A Catholic Monthly Magazine

to the Priests, Seminarians, Religious; About Wounded Families

Pope Speaks DecVIS 9 July 2015: “Today I am to speak to the priests, seminarians, women and men religious, and to say something to them. I thought about the Virgin, I thought about Mary … Mary never took centre stage. She was a disciple all through her life. The first disciple of her Son. And she was aware that everything she had was due to the pure gratuity of God. She was aware of this gratuity. Therefore, men and women religious, priests, seminarians, in all the days to come, take the path back to the gratuitousness with which God chose you. … We are subject to God's gratuitousness. If we forget this, slowly, we gradually move away from the basis from which Mary never wavered: God's gratuitousness.” “A second thing I wanted to say to you is to take care of your health, but most of all take care not to fall into a sort of spiritual Alzheimer's: do not lose your memory, especially the memory of where you are from. St. Paul intuited this danger, and to his dearest son, the bishop Timothy, to whom he gave pastoral counsel, he said: ‘Do not forget the faith of your grandmother and your mother.’ That is, 'Do not forget where you come from, do not forget your roots, do not feel as if you have been promoted.’ Gratuity is a grace that cannot co-exist with promotion and, when a priest, a seminarian, a man or woman religious, embarks upon a career – a human career – he or she begins to sicken with spiritual Alzheimer's and begins to lose the memory of where he or she is from.”
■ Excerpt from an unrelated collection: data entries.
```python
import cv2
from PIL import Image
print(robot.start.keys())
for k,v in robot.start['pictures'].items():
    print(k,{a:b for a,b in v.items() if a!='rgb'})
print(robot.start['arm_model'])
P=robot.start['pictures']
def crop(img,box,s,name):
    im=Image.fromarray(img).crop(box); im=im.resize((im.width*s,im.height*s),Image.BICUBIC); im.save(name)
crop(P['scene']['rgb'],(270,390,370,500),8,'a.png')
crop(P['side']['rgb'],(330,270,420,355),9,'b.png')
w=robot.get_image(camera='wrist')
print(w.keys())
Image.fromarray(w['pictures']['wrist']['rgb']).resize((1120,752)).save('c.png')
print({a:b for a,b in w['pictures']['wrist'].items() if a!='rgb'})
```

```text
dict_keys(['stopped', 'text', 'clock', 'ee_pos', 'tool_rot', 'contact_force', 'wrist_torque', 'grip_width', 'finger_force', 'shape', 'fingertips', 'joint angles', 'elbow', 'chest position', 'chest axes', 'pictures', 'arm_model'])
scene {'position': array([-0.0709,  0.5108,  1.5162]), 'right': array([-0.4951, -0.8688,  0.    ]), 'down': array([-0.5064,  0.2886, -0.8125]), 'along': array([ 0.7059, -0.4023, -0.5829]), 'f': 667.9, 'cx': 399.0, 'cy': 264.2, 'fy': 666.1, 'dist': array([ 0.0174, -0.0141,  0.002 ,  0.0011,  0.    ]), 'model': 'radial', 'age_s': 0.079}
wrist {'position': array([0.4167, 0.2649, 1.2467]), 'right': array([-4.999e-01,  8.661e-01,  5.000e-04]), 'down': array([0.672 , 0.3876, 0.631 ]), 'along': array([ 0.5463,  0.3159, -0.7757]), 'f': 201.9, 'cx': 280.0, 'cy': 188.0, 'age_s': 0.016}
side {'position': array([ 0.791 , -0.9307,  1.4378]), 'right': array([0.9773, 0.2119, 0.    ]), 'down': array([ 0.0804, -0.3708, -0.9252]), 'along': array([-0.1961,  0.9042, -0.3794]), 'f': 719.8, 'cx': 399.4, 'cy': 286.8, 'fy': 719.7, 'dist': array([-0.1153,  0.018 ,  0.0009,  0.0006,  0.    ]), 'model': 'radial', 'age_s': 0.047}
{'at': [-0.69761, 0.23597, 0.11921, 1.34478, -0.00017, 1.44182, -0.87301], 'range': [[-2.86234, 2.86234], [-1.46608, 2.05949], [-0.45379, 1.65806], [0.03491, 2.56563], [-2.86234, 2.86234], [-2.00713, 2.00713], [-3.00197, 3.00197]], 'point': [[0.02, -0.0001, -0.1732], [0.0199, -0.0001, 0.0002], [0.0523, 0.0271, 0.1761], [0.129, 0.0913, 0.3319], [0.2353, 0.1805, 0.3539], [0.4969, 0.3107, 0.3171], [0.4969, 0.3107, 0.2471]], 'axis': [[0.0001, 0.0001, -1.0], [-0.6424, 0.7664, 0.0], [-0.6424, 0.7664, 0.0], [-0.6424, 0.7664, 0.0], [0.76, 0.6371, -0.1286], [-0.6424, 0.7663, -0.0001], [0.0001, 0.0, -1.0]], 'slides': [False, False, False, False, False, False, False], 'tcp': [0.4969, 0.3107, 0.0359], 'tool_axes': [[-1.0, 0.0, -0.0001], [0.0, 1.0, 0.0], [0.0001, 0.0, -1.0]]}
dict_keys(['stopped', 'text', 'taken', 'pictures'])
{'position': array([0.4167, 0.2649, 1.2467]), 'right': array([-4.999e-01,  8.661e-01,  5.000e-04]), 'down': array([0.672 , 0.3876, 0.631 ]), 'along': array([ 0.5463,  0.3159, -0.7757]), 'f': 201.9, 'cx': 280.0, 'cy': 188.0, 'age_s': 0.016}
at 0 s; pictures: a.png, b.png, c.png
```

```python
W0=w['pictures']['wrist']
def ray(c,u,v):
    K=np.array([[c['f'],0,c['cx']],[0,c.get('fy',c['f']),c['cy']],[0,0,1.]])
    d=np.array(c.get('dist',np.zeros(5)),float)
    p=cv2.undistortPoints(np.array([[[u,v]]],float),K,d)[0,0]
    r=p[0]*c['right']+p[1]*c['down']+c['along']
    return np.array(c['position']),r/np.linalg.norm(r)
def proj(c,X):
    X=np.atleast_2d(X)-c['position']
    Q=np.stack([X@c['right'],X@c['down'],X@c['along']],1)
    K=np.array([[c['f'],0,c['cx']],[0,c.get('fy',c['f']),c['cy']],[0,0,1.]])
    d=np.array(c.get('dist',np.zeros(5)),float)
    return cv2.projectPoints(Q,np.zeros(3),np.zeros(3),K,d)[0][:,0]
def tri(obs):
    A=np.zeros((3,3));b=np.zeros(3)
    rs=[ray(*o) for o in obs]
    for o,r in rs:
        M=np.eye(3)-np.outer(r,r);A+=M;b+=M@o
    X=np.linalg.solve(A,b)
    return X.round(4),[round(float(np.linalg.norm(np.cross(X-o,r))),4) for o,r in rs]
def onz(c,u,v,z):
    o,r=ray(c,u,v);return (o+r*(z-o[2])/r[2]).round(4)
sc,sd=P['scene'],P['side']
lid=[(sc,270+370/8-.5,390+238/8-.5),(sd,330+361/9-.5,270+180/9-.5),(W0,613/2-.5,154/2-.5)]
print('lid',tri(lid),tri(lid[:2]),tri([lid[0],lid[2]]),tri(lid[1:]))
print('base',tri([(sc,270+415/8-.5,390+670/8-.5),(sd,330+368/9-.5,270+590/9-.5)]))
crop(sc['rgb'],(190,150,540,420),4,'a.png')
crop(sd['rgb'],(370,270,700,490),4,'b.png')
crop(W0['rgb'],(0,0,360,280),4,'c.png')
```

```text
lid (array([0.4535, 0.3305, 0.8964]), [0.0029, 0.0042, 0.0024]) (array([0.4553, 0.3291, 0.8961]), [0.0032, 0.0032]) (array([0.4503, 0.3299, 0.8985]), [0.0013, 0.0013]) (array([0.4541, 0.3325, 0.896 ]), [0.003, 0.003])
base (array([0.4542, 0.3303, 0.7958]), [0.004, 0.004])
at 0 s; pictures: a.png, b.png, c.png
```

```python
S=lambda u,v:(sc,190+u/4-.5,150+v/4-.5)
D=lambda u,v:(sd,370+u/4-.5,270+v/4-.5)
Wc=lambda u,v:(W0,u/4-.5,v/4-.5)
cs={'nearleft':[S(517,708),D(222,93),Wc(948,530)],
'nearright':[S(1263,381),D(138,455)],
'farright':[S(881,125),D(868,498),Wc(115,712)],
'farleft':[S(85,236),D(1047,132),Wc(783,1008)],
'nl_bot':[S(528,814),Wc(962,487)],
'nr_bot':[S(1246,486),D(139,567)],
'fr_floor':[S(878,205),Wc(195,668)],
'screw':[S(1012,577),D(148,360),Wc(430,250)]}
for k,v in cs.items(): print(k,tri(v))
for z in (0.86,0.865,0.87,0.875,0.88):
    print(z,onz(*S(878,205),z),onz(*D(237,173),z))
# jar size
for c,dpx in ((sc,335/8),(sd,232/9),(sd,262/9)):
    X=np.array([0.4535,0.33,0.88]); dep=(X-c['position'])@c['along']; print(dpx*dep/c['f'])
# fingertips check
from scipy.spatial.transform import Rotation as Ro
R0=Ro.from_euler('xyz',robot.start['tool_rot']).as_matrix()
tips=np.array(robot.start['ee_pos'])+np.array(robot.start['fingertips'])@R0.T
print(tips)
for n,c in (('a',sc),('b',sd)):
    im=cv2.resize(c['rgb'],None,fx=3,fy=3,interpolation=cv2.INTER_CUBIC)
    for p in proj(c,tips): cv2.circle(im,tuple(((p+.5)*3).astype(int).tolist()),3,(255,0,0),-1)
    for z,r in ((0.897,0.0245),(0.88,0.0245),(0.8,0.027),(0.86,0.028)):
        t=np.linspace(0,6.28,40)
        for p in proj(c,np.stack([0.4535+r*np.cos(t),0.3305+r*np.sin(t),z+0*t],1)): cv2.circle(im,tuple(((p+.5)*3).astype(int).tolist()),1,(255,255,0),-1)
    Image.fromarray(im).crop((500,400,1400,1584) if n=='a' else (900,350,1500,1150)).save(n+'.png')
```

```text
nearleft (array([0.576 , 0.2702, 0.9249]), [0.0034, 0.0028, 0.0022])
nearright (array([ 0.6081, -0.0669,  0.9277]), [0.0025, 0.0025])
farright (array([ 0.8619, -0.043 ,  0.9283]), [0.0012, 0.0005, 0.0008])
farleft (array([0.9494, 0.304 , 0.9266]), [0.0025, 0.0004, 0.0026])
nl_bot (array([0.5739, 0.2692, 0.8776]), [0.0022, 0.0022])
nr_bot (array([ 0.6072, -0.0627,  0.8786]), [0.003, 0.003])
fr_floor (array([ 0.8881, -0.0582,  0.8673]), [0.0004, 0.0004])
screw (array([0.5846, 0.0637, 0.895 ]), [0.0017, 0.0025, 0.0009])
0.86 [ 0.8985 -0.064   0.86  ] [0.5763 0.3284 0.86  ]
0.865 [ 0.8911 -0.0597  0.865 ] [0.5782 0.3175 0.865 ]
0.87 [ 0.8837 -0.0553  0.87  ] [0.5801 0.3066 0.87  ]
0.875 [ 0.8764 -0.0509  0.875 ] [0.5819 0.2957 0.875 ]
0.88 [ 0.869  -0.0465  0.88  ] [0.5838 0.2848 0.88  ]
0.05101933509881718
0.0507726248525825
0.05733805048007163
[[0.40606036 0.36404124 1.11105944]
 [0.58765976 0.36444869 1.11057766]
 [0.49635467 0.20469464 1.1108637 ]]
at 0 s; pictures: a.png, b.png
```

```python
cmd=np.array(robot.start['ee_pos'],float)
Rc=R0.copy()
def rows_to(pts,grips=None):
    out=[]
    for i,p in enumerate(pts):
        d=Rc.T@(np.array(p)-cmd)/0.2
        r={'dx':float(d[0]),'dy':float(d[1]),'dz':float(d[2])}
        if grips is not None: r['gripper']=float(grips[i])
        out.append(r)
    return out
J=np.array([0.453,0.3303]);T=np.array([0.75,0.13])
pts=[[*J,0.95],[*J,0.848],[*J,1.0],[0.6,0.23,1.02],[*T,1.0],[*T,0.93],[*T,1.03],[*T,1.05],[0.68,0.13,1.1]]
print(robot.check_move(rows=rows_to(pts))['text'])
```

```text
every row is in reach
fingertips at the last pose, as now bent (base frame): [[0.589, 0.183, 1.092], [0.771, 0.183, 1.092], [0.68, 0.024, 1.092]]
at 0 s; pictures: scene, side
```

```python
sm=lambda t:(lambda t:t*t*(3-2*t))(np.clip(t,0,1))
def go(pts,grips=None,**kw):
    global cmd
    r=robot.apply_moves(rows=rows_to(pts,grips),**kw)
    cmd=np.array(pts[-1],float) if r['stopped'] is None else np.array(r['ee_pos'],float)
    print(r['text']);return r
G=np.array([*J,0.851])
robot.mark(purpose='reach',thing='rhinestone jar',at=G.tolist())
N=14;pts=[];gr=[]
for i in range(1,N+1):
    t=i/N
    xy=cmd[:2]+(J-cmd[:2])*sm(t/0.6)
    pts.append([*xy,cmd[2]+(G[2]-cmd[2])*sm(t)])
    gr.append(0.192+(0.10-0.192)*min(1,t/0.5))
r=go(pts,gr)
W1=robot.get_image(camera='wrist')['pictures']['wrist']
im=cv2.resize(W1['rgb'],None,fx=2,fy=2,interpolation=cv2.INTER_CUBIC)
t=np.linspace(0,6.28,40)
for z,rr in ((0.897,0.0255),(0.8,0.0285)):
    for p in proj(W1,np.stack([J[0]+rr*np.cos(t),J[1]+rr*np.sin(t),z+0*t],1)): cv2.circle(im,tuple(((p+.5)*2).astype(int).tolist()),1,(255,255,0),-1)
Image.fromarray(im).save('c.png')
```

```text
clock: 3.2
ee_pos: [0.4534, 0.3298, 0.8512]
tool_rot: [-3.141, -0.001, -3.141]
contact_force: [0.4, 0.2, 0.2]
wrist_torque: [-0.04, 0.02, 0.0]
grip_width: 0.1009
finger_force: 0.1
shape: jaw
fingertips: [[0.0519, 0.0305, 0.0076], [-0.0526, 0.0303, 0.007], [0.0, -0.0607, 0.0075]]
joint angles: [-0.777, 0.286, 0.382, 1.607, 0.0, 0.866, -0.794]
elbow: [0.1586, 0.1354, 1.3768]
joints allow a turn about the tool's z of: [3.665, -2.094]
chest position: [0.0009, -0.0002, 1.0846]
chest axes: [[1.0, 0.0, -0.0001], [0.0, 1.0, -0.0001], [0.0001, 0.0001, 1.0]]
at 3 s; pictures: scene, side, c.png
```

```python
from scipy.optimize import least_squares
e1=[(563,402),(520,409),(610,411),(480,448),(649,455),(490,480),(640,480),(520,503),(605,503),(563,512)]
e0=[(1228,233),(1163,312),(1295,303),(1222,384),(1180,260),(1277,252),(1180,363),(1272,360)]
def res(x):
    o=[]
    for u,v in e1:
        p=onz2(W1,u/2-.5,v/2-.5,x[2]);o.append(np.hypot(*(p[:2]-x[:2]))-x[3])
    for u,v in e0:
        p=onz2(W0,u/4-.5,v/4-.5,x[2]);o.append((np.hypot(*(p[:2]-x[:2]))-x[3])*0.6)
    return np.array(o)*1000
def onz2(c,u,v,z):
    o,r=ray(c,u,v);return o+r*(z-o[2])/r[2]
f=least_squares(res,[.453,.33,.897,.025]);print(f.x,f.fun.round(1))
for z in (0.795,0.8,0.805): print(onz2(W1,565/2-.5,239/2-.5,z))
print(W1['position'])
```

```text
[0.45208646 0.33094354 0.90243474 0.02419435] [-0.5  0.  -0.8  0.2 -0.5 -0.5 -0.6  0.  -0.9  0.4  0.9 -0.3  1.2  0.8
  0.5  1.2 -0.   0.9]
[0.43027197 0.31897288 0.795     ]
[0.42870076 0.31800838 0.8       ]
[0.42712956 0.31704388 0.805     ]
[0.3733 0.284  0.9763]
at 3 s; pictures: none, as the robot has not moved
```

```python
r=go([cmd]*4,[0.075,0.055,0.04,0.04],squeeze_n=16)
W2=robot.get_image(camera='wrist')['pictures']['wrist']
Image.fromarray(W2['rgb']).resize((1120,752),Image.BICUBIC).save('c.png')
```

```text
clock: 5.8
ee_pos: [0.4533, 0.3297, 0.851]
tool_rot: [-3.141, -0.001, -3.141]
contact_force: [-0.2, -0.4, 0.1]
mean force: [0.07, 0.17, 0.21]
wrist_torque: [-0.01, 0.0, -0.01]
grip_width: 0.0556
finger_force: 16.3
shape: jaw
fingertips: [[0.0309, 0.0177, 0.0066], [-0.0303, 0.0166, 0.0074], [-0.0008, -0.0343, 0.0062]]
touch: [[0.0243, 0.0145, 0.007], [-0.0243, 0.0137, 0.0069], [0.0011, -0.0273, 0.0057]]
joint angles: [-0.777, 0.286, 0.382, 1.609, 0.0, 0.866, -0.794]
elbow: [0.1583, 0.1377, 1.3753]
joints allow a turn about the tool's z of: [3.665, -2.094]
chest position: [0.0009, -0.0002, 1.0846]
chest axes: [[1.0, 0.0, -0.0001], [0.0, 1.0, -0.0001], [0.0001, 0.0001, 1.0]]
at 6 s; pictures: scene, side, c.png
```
Francis suggested two basic principles to the priests and consecrated persons. “Every day, renew the feeling that everything is free, the feeling of the gratuity with which each one of you was chosen – none of us deserved this – and ask for the grace of not losing your memory, of not feeling more important. And these two principles will revive two attitudes. First, that of service. God chose me, but why? To serve … and there is nothing else, to serve when we are tired, when people annoy us. … An old priest, who was a genius all his life, said to me, 'the holy faithful People of God are essentially Olympian, or rather, they do what they want, and can be ontologically tiresome'. And this contains much wisdom, as taking the path of service means allowing oneself to be troubled without losing patience.” “Service, mixed with gratuity and then … that of Jesus: 'Freely you have received; freely give'. Please, please,” he repeated, “do not expect something in return; please, let your ministry be freely given. And the second attitude … is that of joy and cheer. And it is a gift from Jesus … that He gives to us if we ask for it and if we do not forget these two pillars of our priestly or religious life: the sense of gratuity and not losing the memory of where we come from.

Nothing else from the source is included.